Los milagros de Dios no tienen tamaño
“Antes que ellos me llamen, yo les responderé; antes que terminen de hablar, yo los escucharé” (Isa. 65:24).
Cuando aquella dama se paró frente al grupo de mujeres para dar su testimonio, nos compartió acerca de cómo Dios obró un milagro en su vida, haciendo que el cáncer que padecía desapareciera de su cuerpo sin que los médicos pudieran encontrarle una explicación. Me quedé impresionada y reflexiva al mismo tiempo. Cuando yo pasé por una situación parecida a la suya, oré mucho por un milagro semejante al de ella; sin embargo, nada evitó que fuera sometida a una cirugía muy complicada y dolorosa.

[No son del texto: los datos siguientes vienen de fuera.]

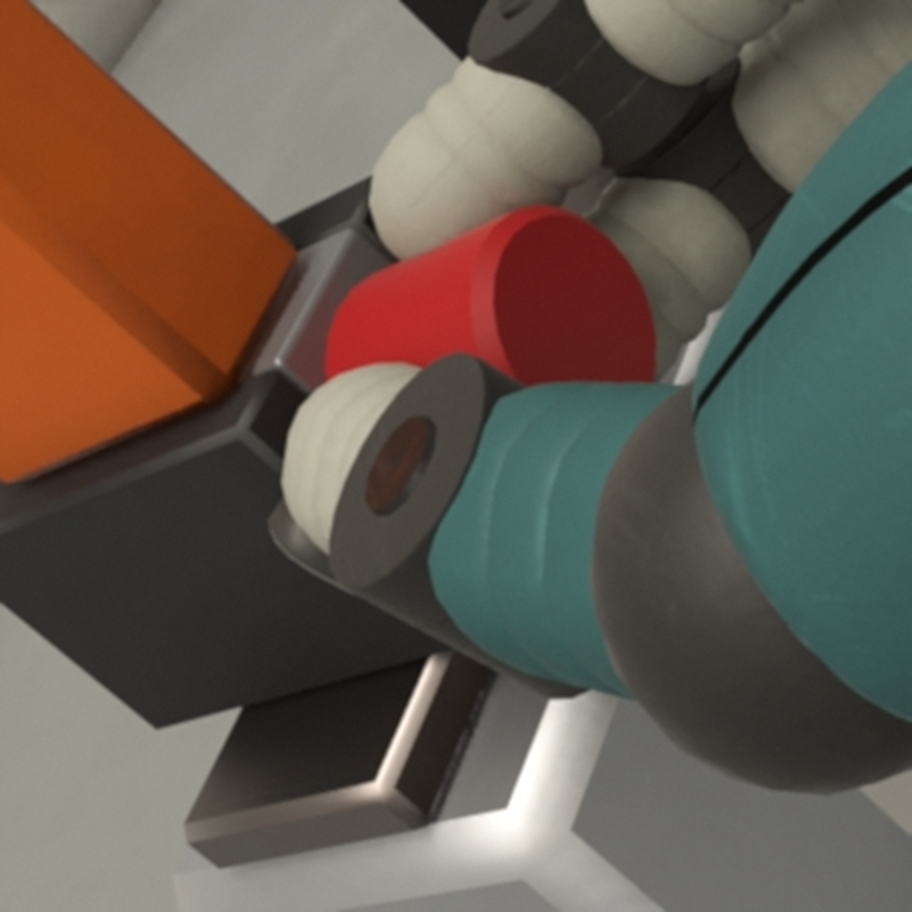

Aquel testimonio me llevó a pensar que tal vez yo no era merecedora de un milagro como el que había recibido ella. Pero después comprendí que me equivocaba; lo que en realidad sucedió es que lo recibí de manera diferente. Con el paso del tiempo, mi percepción del cuidado de Dios hacia mí ha cambiado mucho.
La vida misma y lo que la sostiene es un milagro. Cada respiración, cada latido del corazón, el diseño de nuestros ojos, nuestra capacidad de oír, saborear y oler son actos milagrosos, cuya explicación escapa a la mente más erudita.
Antes de esperar que suceda un milagro sobrenatural en tu vida, aprende a apreciar aquellos que, sin darte cuenta, pasas por alto, por considerarlos pequeños e insignificantes; me refiero a los milagros que tienen lugar en tu rutina diaria. La fuerza física que tienes para realizar tus tareas, una familia unida, el techo bajo el que te refugias de las inclemencias de la vida, los bebés que nacen, la fruta que se gesta en las ramas de un árbol, las flores que crecen en el campo sin cuidado humano, todos son milagros que proceden de Dios. Todos los días recibimos sus milagros.
Que tu oración de hoy sea: “Gracias, Padre, por todas las bendiciones que recibo de ti. Ayúdame a apreciar los milagros que hacen posible mi existencia en este planeta. Dame fe para esperar confiadamente en que tú obrarás en mi vida en el mejor momento”.